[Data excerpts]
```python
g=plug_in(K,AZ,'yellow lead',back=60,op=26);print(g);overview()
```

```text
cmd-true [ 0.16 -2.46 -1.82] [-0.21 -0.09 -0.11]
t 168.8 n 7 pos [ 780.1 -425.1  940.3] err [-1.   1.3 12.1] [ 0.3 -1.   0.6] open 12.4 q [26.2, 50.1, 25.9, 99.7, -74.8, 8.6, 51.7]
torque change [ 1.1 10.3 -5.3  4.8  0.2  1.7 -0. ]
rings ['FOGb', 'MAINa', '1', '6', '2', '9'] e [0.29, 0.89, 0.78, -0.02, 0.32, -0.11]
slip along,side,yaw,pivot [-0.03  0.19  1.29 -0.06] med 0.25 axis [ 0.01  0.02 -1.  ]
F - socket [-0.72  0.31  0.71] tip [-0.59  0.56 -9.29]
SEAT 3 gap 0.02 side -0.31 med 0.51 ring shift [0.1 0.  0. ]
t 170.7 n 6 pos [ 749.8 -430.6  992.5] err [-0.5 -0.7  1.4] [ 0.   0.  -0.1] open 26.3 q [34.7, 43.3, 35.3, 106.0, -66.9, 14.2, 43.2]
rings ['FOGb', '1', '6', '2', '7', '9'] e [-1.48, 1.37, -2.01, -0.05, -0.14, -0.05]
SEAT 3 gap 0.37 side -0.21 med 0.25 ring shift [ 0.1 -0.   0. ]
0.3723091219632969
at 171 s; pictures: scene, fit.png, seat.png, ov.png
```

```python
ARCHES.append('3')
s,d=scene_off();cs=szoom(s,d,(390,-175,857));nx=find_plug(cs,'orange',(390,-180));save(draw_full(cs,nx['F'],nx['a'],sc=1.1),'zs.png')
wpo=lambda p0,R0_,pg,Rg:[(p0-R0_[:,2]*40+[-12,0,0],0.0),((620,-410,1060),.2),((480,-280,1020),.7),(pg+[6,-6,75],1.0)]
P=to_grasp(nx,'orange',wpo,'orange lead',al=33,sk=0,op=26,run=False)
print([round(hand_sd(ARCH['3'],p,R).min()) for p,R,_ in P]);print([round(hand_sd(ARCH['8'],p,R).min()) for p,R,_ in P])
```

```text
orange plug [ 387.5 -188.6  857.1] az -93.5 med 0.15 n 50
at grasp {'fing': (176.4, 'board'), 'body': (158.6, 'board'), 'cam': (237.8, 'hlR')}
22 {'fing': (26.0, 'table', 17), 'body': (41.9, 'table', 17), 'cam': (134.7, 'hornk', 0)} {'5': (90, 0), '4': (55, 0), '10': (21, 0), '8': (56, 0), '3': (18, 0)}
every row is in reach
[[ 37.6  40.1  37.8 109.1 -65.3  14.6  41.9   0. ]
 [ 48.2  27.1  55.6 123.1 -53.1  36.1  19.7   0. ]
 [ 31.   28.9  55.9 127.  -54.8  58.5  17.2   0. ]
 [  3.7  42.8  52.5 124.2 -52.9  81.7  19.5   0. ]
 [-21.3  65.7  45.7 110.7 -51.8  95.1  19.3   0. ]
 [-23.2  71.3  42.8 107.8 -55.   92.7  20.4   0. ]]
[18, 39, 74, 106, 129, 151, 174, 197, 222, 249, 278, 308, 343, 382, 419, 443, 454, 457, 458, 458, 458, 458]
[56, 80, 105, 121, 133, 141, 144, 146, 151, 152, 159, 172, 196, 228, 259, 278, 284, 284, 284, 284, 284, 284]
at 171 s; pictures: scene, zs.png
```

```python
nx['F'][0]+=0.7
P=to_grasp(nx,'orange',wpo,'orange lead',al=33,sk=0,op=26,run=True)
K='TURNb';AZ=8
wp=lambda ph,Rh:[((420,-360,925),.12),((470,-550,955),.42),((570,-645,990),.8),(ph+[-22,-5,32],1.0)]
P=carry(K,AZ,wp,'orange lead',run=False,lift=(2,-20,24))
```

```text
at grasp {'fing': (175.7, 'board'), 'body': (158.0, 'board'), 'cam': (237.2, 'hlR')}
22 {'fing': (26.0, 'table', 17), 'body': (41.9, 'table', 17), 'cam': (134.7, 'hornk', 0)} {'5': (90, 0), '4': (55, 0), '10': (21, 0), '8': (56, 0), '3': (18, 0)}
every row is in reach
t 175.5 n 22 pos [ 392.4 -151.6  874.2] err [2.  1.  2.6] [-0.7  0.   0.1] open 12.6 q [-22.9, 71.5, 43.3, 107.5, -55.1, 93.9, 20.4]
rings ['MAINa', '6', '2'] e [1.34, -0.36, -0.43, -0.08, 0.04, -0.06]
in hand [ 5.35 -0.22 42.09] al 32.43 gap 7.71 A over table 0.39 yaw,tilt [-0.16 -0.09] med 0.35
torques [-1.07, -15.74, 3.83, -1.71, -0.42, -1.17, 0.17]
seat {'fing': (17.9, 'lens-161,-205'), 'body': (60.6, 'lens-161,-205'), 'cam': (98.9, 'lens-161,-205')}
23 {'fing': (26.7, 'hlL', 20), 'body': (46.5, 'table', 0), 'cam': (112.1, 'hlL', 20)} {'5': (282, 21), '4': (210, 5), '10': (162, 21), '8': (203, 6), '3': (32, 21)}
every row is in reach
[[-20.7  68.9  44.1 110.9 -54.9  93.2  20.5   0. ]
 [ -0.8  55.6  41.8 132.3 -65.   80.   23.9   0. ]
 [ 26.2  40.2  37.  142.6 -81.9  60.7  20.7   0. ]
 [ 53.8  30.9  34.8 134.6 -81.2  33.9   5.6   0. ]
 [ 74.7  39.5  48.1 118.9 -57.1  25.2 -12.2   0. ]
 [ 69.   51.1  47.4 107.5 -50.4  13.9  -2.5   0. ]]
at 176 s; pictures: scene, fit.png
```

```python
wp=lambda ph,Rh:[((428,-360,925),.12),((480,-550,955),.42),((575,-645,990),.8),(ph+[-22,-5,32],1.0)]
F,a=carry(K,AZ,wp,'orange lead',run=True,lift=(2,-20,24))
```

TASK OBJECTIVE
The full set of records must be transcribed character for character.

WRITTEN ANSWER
```python
g=plug_in(K,AZ,'yellow lead',back=60,op=26);print(g);overview()
```

```text
cmd-true [ 0.16 -2.46 -1.82] [-0.21 -0.09 -0.11]
t 168.8 n 7 pos [ 780.1 -425.1  940.3] err [-1.   1.3 12.1] [ 0.3 -1.   0.6] open 12.4 q [26.2, 50.1, 25.9, 99.7, -74.8, 8.6, 51.7]
torque change [ 1.1 10.3 -5.3  4.8  0.2  1.7 -0. ]
rings ['FOGb', 'MAINa', '1', '6', '2', '9'] e [0.29, 0.89, 0.78, -0.02, 0.32, -0.11]
slip along,side,yaw,pivot [-0.03  0.19  1.29 -0.06] med 0.25 axis [ 0.01  0.02 -1.  ]
F - socket [-0.72  0.31  0.71] tip [-0.59  0.56 -9.29]
SEAT 3 gap 0.02 side -0.31 med 0.51 ring shift [0.1 0.  0. ]
t 170.7 n 6 pos [ 749.8 -430.6  992.5] err [-0.5 -0.7  1.4] [ 0.   0.  -0.1] open 26.3 q [34.7, 43.3, 35.3, 106.0, -66.9, 14.2, 43.2]
rings ['FOGb', '1', '6', '2', '7', '9'] e [-1.48, 1.37, -2.01, -0.05, -0.14, -0.05]
SEAT 3 gap 0.37 side -0.21 med 0.25 ring shift [ 0.1 -0.   0. ]
0.3723091219632969
at 171 s; pictures: scene, fit.png, seat.png, ov.png
```

```python
ARCHES.append('3')
s,d=scene_off();cs=szoom(s,d,(390,-175,857));nx=find_plug(cs,'orange',(390,-180));save(draw_full(cs,nx['F'],nx['a'],sc=1.1),'zs.png')
wpo=lambda p0,R0_,pg,Rg:[(p0-R0_[:,2]*40+[-12,0,0],0.0),((620,-410,1060),.2),((480,-280,1020),.7),(pg+[6,-6,75],1.0)]
P=to_grasp(nx,'orange',wpo,'orange lead',al=33,sk=0,op=26,run=False)
print([round(hand_sd(ARCH['3'],p,R).min()) for p,R,_ in P]);print([round(hand_sd(ARCH['8'],p,R).min()) for p,R,_ in P])
```

```text
orange plug [ 387.5 -188.6  857.1] az -93.5 med 0.15 n 50
at grasp {'fing': (176.4, 'board'), 'body': (158.6, 'board'), 'cam': (237.8, 'hlR')}
22 {'fing': (26.0, 'table', 17), 'body': (41.9, 'table', 17), 'cam': (134.7, 'hornk', 0)} {'5': (90, 0), '4': (55, 0), '10': (21, 0), '8': (56, 0), '3': (18, 0)}
every row is in reach
[[ 37.6  40.1  37.8 109.1 -65.3  14.6  41.9   0. ]
 [ 48.2  27.1  55.6 123.1 -53.1  36.1  19.7   0. ]
 [ 31.   28.9  55.9 127.  -54.8  58.5  17.2   0. ]
 [  3.7  42.8  52.5 124.2 -52.9  81.7  19.5   0. ]
 [-21.3  65.7  45.7 110.7 -51.8  95.1  19.3   0. ]
 [-23.2  71.3  42.8 107.8 -55.   92.7  20.4   0. ]]
[18, 39, 74, 106, 129, 151, 174, 197, 222, 249, 278, 308, 343, 382, 419, 443, 454, 457, 458, 458, 458, 458]
[56, 80, 105, 121, 133, 141, 144, 146, 151, 152, 159, 172, 196, 228, 259, 278, 284, 284, 284, 284, 284, 284]
at 171 s; pictures: scene, zs.png
```

```python
nx['F'][0]+=0.7
P=to_grasp(nx,'orange',wpo,'orange lead',al=33,sk=0,op=26,run=True)
K='TURNb';AZ=8
wp=lambda ph,Rh:[((420,-360,925),.12),((470,-550,955),.42),((570,-645,990),.8),(ph+[-22,-5,32],1.0)]
P=carry(K,AZ,wp,'orange lead',run=False,lift=(2,-20,24))
```

```text
at grasp {'fing': (175.7, 'board'), 'body': (158.0, 'board'), 'cam': (237.2, 'hlR')}
22 {'fing': (26.0, 'table', 17), 'body': (41.9, 'table', 17), 'cam': (134.7, 'hornk', 0)} {'5': (90, 0), '4': (55, 0), '10': (21, 0), '8': (56, 0), '3': (18, 0)}
every row is in reach
t 175.5 n 22 pos [ 392.4 -151.6  874.2] err [2.  1.  2.6] [-0.7  0.   0.1] open 12.6 q [-22.9, 71.5, 43.3, 107.5, -55.1, 93.9, 20.4]
rings ['MAINa', '6', '2'] e [1.34, -0.36, -0.43, -0.08, 0.04, -0.06]
in hand [ 5.35 -0.22 42.09] al 32.43 gap 7.71 A over table 0.39 yaw,tilt [-0.16 -0.09] med 0.35
torques [-1.07, -15.74, 3.83, -1.71, -0.42, -1.17, 0.17]
seat {'fing': (17.9, 'lens-161,-205'), 'body': (60.6, 'lens-161,-205'), 'cam': (98.9, 'lens-161,-205')}
23 {'fing': (26.7, 'hlL', 20), 'body': (46.5, 'table', 0), 'cam': (112.1, 'hlL', 20)} {'5': (282, 21), '4': (210, 5), '10': (162, 21), '8': (203, 6), '3': (32, 21)}
every row is in reach
[[-20.7  68.9  44.1 110.9 -54.9  93.2  20.5   0. ]
 [ -0.8  55.6  41.8 132.3 -65.   80.   23.9   0. ]
 [ 26.2  40.2  37.  142.6 -81.9  60.7  20.7   0. ]
 [ 53.8  30.9  34.8 134.6 -81.2  33.9   5.6   0. ]
 [ 74.7  39.5  48.1 118.9 -57.1  25.2 -12.2   0. ]
 [ 69.   51.1  47.4 107.5 -50.4  13.9  -2.5   0. ]]
at 176 s; pictures: scene, fit.png
```

```python
wp=lambda ph,Rh:[((428,-360,925),.12),((480,-550,955),.42),((575,-645,990),.8),(ph+[-22,-5,32],1.0)]
F,a=carry(K,AZ,wp,'orange lead',run=True,lift=(2,-20,24))
```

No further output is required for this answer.